In fact, the total number of passengers we have as a group is going to be double from the year before, going from almost a million to a little bit over 2 million. That opens up an opportunity for us on the charter side. We’ll increase the number of charters more than 20% year over year because we can sell seats on the same charter for Apple Vacations, Travel Impressions and CheapCaribbean.

And the fact that we have now three distribution companies with heavy traffic to Mexico and the Caribbean obviously also helps the hotel company, AMResorts, to grow faster and to grow to destinations that weren’t feasible before the acquisitions.

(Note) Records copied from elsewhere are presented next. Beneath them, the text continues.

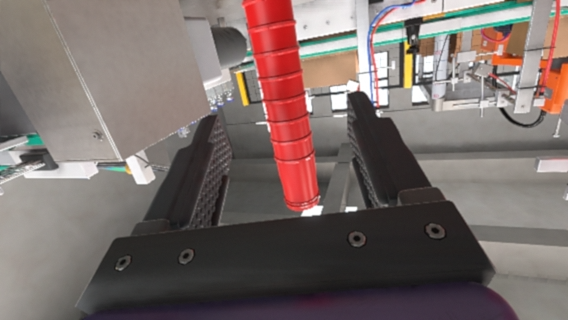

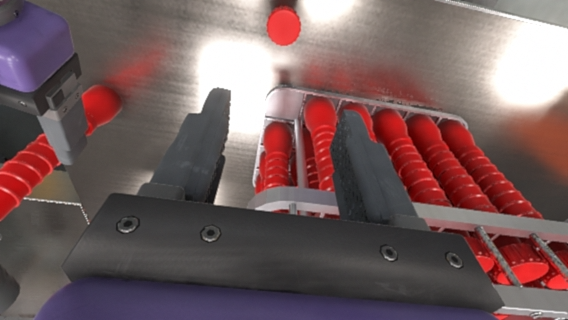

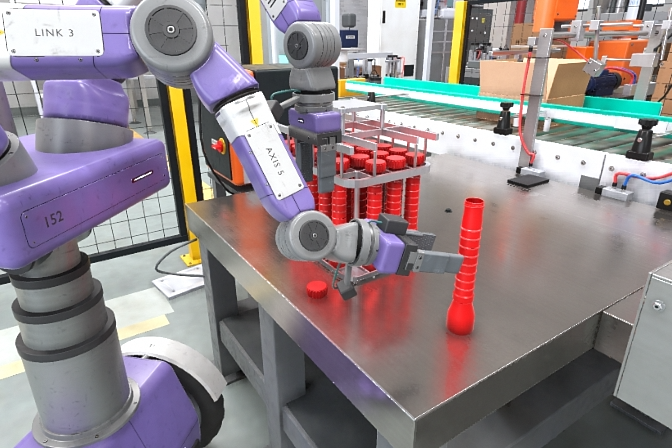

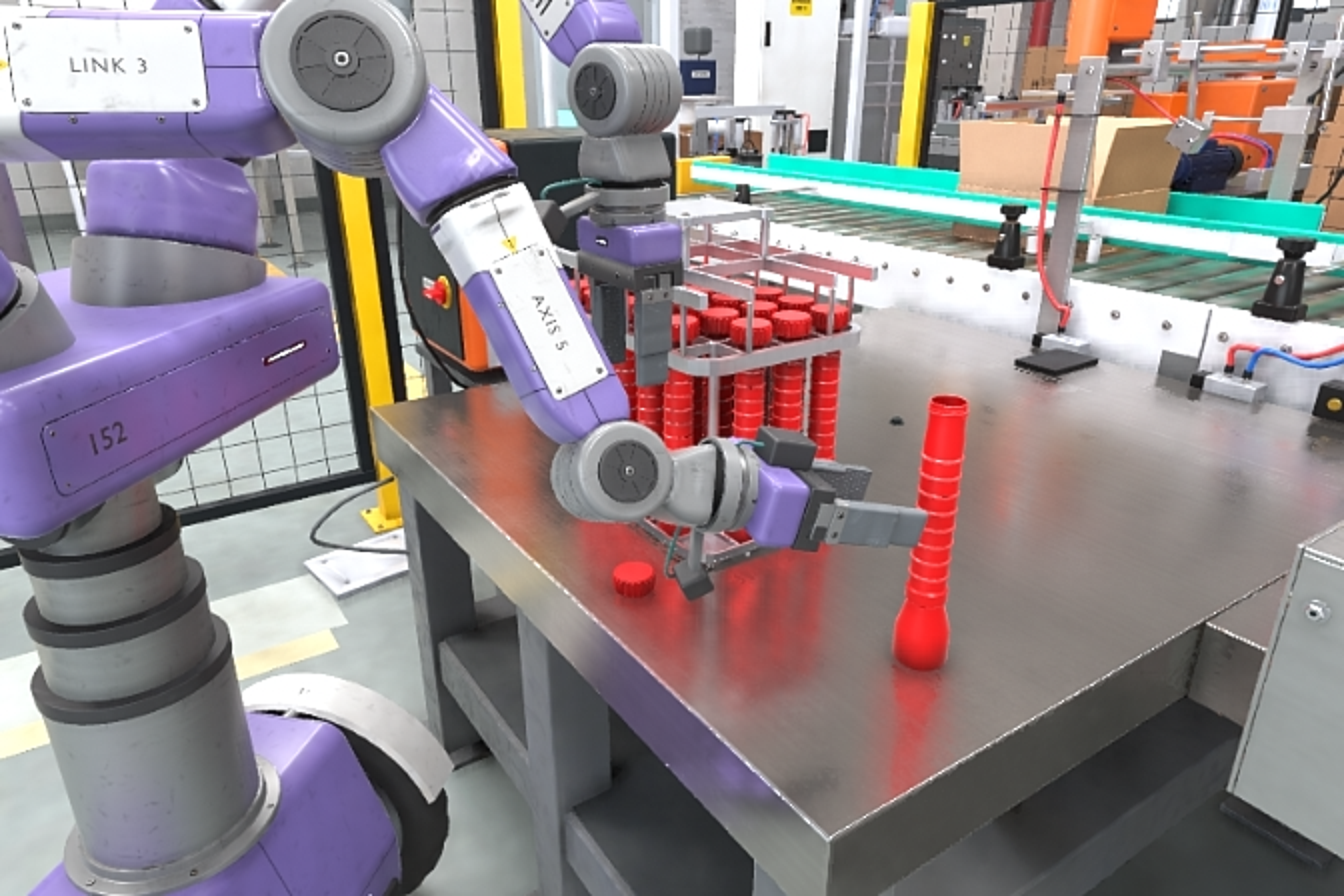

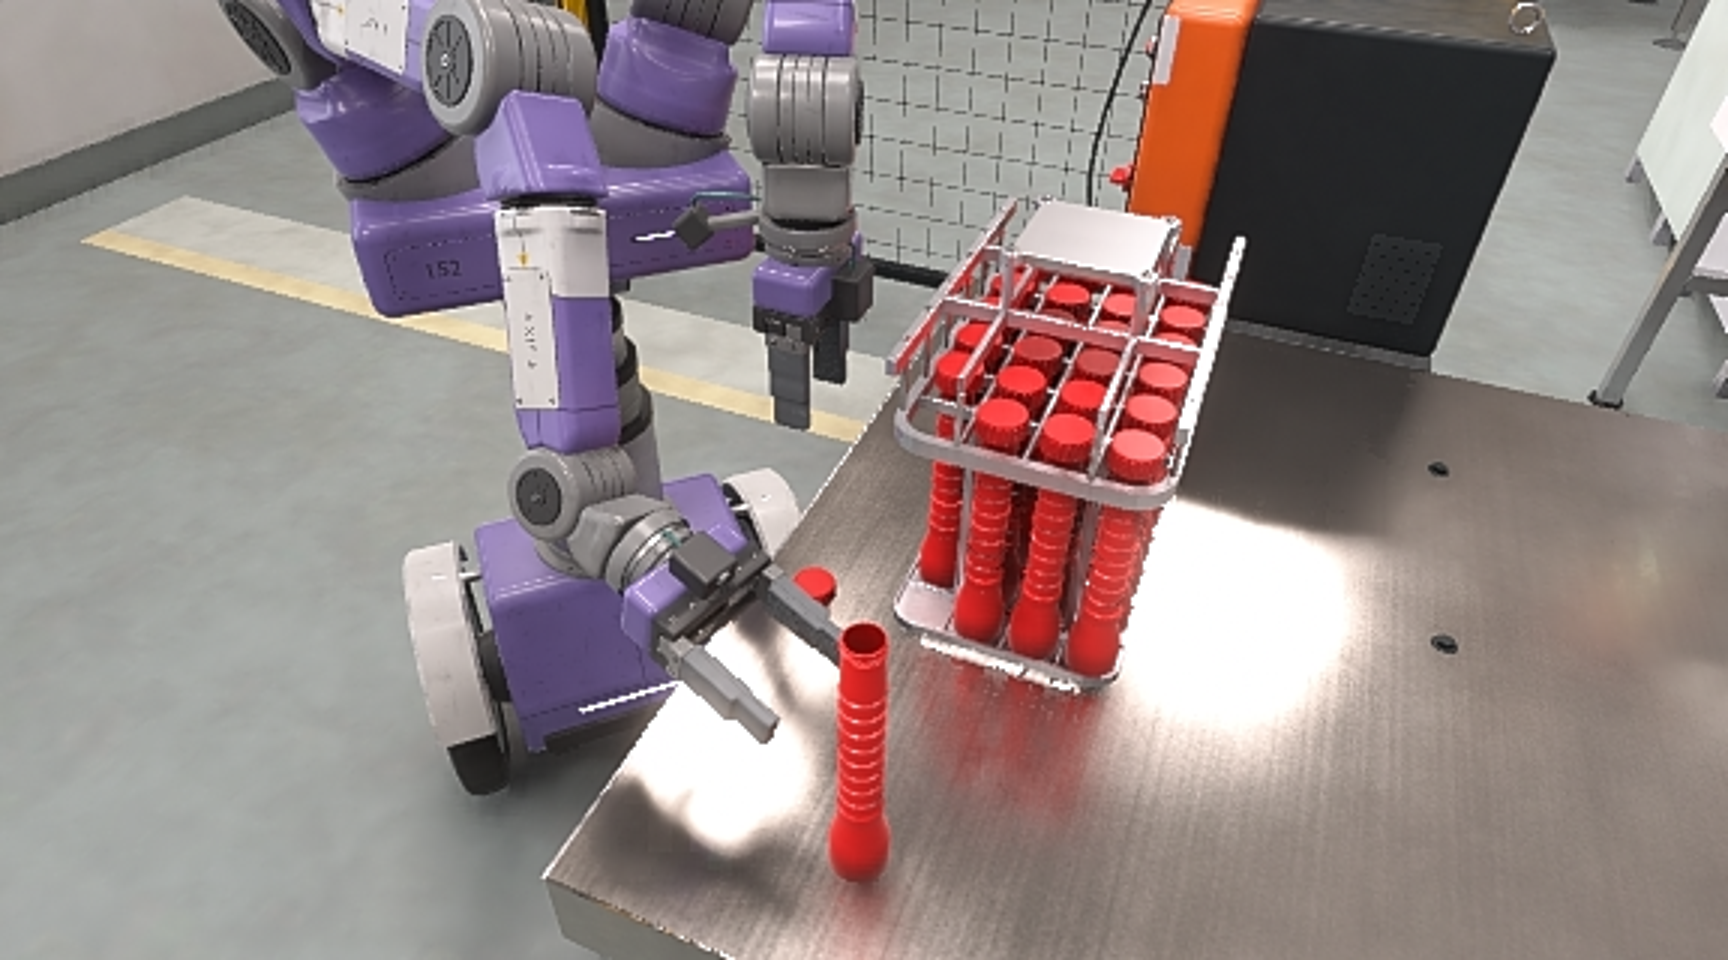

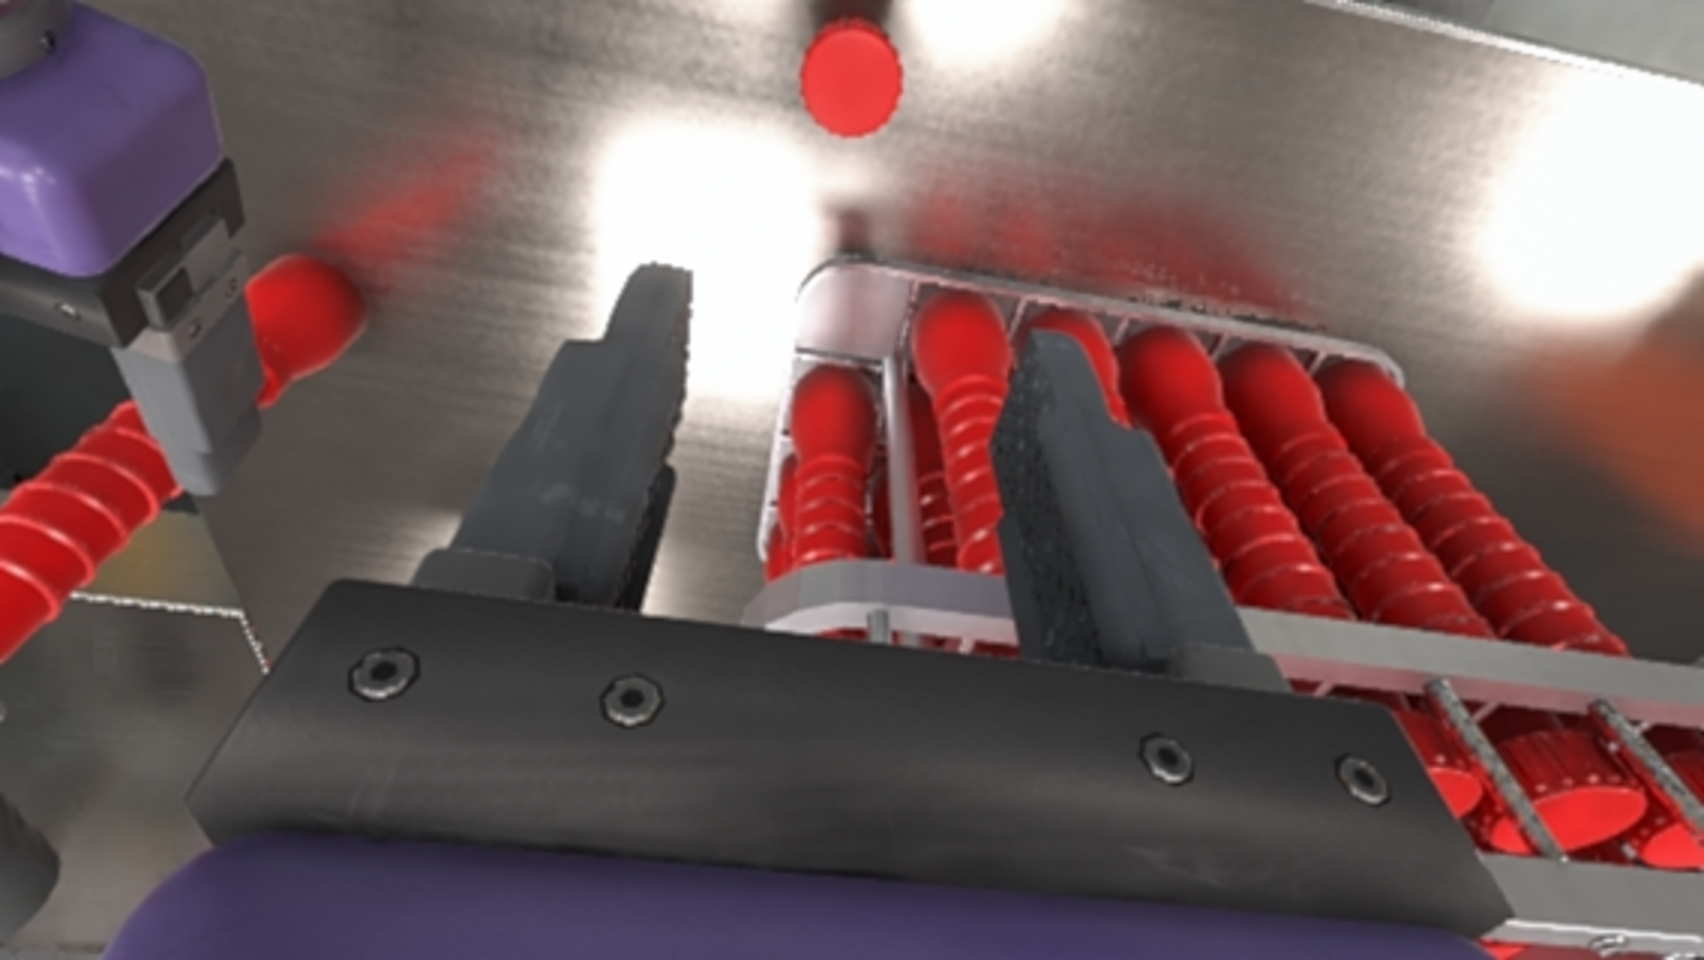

And it opens tremendous opportunities for new properties from existing brands, even within currently served destinations, as well as new brands that may appeal to customers who are not staying today at the five-star AMResorts because of the price point. We have an opportunity to develop a new hotel product that is more appealing to consumers who are more into the value, four-star category.

For example, Puerto Plata in Dominican Republic. Apple Vacations sold there, Travel Impressions barely sold there, but CheapCaribbean is the No. 1 seller of the destination. That opens a possibility for us, but if CheapCaribbean is going to be the main distributor, we’re not going to go in with a five-star, high end product.

Curacao is another one. We have one hotel, an [AMResorts] Sunscape. With Travel Impressions and CheapCaribbean, we can have two or three more hotels with different price points and different brands. Apple Vacations was never very strong in the Bahamas, particularly Nassau, but we now have No. 1, Travel Impressions, so with strong distribution, it opens opportunities for higher-end products.

And there are areas where we have strong distribution from all three — Cancun, Riviera Maya, Puerto Vallarta, Dominican Republic, Jamaica — and we have more than a million passengers who are not staying in our hotels, because they’re in the four-star categories. We can customize a product for them at the four-star level while continuing to support key business partners, because 50% of them, particularly in the Caribbean, are going to independent hotels. It’s a very, very fragmented product base.

The success of our brands and the awareness of our brands on the hotel side, on AMResorts, are mainly with travel agents, and that’s where our marketing dollars go, and that’s where most of our marketing and sales efforts go. Our strategy will continue to be to stay very focused with the travel agents.

It’s not a matter of shifting business from competitors or cruise ships, but we can generate new traffic, passengers who never had a passport before or had not considered traveling internationally. Now, because of convenience, price point, value for money, perception of reliability and the recommendation from expert travel agents, it’s an option. That’s what keeps us very, very optimistic.

We’re not particularly looking to acquire companies in 2014. After Bain Capital invested in us, one of the key growth strategies was not only to find upside by performing better organically but also by looking at the possibility of acquiring some strategic companies that would add value to the overall group. And that’s when we found Travel Impressions and then CheapCaribbean. But right now, we have to focus more on the correct integration of these businesses.

Still, we’re open to some type of opportunistic acquisitions, and as we speak, yes, we’re looking at different options. There’s a division that we didn’t have before dedicated to nothing but evaluating business that could add value to our group, that we could buy or merge with or do strategic alliances that could add value. And those could be anything from other tour operators to a consortium on the distribution side.

Of course, on the hotel side, we’re very, very actively looking at everything from existing hotels that could be reflagged to hotel chains that could add value, not just because of the number of management contracts but also because of their brands. We’ll always look into opportunities to grow, particularly on the hotel side. We’re going to see a big growth, and not just on newbuilds we have under construction.